Caerius took another path.
A quieter one.
Dirtier.
And far more dangerous.
He worked with reconstruction — the most thankless and most valuable part of technology. While others built something from scratch, he dove into broken systems, corroded, abandoned, searching for flaws, reorganizing the impossible. He found cracks… and sealed them.
From military security to digital bank vaults, Caerius understood the kind of architecture that shouldn't exist — and precisely because of that, it did.
Rusk knew how to create worlds.
Caerius knew how they collapsed.
Despite all that talent, Caerius stayed there: in the slums, sleeping in filthy hotels, living off scraps, ignoring the chance to be rich — and he really could be. Just accept half a dozen contracts from wealthy businessmen and he'd never touch mud or hear Clancy's voice again.
But Caerius didn't leave.
He never had.
And he had a very big reason for that.
Big enough to keep him tied to the place where sewage met neon.

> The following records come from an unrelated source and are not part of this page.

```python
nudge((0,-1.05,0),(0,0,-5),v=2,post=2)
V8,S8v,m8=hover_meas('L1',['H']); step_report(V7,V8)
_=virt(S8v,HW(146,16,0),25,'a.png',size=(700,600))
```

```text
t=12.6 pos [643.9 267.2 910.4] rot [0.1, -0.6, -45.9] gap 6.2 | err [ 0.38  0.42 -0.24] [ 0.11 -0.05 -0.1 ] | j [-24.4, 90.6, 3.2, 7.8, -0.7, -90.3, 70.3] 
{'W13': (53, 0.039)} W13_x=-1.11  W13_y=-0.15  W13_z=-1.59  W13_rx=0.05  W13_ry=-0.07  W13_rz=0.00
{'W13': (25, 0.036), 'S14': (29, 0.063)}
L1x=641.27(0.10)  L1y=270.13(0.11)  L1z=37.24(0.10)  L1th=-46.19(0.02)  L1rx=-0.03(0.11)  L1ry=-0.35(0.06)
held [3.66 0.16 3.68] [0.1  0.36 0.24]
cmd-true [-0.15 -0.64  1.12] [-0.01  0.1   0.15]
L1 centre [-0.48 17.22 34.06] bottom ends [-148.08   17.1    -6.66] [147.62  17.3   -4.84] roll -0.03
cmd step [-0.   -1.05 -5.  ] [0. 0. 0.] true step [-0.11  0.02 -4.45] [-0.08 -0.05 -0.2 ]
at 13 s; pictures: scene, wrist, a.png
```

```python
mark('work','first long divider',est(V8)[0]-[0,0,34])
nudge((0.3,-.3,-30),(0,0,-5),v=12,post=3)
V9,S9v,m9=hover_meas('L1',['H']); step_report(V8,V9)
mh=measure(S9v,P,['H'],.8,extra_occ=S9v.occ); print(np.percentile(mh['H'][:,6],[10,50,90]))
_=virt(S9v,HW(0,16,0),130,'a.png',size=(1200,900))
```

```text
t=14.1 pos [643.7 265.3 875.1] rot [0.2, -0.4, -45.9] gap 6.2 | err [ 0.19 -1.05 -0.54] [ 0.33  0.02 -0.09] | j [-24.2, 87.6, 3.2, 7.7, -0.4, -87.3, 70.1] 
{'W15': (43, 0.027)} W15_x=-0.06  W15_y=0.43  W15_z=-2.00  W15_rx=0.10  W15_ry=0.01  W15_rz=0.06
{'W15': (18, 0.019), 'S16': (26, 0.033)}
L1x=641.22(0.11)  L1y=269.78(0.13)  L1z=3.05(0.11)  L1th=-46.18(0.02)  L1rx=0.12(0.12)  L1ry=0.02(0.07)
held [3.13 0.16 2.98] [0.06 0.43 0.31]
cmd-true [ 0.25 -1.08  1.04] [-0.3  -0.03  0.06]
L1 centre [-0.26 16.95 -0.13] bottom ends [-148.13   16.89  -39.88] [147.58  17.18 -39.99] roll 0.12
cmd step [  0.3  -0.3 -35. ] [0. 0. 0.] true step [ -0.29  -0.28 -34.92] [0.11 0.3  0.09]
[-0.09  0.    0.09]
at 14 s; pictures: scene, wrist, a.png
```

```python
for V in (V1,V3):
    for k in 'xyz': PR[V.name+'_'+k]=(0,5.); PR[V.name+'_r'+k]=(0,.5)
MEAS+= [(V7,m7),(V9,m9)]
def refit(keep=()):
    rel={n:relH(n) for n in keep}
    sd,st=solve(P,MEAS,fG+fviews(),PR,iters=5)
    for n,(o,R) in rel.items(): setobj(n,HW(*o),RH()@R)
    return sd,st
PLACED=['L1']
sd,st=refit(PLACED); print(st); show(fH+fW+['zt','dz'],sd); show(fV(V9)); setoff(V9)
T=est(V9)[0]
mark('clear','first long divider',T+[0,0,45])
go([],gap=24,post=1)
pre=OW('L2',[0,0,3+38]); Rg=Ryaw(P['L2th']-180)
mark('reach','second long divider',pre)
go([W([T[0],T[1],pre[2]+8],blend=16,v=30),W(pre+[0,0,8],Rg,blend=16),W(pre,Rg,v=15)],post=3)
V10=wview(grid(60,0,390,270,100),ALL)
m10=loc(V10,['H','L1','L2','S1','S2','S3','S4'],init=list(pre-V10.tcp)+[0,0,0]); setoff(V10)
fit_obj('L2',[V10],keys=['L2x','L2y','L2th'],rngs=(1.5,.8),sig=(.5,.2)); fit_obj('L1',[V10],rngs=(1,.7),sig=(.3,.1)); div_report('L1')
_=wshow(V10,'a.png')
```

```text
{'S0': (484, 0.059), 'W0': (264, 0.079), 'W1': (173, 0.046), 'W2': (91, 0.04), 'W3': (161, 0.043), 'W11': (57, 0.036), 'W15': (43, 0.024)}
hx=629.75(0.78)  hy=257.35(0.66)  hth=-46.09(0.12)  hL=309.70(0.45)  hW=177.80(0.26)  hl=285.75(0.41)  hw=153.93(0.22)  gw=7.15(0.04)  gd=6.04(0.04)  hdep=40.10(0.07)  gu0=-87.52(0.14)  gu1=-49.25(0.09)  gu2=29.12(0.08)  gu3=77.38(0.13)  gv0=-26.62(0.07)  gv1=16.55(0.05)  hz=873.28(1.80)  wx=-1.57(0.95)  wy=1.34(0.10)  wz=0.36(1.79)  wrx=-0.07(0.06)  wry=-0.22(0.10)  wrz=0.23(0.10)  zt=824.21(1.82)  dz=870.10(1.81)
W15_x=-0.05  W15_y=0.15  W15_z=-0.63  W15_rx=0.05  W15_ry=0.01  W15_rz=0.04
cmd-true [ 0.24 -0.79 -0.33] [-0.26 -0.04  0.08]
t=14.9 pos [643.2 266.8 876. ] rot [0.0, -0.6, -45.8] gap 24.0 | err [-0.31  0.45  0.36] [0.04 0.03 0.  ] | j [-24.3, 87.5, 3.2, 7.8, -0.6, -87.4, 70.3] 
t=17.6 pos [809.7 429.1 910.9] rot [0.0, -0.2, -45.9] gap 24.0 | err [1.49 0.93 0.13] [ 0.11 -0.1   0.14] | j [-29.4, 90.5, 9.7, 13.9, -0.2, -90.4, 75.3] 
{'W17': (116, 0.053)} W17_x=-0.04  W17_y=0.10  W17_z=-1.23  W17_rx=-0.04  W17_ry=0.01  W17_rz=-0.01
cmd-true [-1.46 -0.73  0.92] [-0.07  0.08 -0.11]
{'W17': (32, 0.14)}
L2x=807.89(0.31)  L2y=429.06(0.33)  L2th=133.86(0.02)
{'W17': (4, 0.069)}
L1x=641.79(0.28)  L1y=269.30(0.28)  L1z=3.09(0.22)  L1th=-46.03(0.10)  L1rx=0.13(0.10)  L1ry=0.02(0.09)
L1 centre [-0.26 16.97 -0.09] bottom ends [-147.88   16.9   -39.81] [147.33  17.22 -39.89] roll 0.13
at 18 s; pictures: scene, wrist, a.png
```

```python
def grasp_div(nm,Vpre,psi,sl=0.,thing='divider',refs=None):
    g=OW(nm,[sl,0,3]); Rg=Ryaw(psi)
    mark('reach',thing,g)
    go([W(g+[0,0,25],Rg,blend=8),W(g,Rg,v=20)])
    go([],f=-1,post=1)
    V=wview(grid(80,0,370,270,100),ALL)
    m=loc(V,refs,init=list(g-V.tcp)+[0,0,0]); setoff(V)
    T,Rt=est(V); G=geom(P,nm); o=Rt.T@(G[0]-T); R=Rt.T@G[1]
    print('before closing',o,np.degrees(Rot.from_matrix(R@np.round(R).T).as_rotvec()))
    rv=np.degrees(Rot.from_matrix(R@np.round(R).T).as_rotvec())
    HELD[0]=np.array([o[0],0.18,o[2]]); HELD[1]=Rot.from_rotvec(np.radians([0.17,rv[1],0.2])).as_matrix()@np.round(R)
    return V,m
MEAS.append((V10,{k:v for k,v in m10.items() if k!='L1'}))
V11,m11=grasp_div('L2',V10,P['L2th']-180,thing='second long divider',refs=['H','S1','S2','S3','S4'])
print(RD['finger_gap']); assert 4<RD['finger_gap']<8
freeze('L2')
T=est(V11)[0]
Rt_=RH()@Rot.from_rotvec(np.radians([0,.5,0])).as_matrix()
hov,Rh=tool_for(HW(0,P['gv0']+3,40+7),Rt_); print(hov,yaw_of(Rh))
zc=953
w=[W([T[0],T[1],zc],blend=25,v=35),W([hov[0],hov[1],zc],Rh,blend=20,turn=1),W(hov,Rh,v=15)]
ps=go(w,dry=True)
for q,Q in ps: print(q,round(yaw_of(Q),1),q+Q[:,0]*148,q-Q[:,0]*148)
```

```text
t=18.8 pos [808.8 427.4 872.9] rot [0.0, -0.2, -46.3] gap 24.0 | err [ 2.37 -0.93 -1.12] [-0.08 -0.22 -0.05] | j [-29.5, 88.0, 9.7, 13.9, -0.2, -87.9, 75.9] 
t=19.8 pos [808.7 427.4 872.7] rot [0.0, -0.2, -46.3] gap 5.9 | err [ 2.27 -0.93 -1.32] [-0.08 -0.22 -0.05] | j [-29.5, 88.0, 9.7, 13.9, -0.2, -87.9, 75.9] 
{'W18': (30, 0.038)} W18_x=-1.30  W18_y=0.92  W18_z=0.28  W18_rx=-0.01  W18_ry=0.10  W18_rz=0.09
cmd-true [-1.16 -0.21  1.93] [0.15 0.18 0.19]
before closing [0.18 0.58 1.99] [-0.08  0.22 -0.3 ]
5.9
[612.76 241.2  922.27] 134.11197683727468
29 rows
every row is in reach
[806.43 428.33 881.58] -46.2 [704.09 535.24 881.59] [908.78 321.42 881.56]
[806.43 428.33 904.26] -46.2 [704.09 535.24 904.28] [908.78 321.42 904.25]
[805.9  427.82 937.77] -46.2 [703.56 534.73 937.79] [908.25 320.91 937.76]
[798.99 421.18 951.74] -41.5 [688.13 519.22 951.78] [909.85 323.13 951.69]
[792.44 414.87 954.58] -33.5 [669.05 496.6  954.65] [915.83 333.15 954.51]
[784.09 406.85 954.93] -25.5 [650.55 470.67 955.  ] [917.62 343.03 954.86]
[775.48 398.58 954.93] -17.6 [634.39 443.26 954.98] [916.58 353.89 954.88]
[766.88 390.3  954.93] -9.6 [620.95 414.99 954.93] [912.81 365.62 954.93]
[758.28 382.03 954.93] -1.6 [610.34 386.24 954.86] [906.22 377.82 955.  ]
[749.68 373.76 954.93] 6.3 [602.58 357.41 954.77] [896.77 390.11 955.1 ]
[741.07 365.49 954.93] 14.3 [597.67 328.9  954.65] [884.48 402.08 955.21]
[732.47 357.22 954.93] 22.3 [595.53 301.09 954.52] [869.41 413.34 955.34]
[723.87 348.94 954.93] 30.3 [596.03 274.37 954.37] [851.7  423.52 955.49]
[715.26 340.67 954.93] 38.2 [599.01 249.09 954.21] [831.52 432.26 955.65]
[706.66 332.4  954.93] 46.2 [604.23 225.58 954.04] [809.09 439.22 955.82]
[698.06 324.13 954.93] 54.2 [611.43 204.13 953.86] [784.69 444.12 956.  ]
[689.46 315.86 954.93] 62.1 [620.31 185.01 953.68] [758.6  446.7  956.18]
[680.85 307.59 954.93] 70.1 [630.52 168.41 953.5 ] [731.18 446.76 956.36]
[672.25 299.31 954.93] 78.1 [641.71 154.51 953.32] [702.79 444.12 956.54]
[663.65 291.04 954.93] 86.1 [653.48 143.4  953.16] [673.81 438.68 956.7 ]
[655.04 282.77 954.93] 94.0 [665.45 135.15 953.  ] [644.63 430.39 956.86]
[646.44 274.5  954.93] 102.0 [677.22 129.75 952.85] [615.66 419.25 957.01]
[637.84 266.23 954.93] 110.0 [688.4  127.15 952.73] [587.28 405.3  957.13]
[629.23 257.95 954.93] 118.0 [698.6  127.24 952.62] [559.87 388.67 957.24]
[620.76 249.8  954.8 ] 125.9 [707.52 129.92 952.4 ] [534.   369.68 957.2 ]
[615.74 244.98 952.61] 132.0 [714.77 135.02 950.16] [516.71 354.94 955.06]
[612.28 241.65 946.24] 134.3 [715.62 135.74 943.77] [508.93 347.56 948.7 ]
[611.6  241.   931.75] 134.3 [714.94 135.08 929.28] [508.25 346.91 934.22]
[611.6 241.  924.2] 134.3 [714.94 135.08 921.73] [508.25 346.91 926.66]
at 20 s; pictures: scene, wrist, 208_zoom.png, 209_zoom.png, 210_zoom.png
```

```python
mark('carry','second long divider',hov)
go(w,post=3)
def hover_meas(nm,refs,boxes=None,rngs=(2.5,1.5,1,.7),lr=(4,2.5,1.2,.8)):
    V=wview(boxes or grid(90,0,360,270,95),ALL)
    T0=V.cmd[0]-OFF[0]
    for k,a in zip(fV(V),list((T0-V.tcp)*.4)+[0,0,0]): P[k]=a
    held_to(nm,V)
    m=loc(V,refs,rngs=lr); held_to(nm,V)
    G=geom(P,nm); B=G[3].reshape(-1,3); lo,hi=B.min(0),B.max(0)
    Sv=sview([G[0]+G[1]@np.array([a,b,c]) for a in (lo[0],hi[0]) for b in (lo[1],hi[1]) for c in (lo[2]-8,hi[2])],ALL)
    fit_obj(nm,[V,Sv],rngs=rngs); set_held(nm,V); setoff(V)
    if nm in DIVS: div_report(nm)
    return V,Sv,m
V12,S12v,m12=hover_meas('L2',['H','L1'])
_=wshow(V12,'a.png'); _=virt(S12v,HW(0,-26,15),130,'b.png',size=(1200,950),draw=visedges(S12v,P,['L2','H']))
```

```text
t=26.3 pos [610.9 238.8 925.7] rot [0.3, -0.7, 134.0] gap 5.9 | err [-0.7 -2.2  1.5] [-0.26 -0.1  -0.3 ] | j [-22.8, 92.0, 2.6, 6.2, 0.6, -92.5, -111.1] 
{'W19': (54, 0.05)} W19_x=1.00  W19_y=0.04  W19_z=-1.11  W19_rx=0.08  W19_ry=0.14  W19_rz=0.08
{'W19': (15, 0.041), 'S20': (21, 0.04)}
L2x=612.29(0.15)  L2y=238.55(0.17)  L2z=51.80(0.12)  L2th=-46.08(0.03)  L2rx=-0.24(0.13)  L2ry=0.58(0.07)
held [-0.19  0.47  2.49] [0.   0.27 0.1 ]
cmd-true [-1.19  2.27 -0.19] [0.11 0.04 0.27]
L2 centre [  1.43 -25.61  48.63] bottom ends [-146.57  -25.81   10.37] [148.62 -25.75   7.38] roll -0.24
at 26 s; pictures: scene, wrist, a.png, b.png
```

Big enough to make him reject all the luxury he could've bought.
Big enough to make him hide skills worth fortunes to the wrong kind of people.
And still, Caerius stayed there, chained to the slums.
Rejecting riches, rejecting opportunities, rejecting escape.
For a personal reason.
"How are the client jobs going, man?" Rusk asked.
"Easy. Rich folks paying a fortune to fix idiotic malware. Not that I'm complaining. Makes my life easier as hell."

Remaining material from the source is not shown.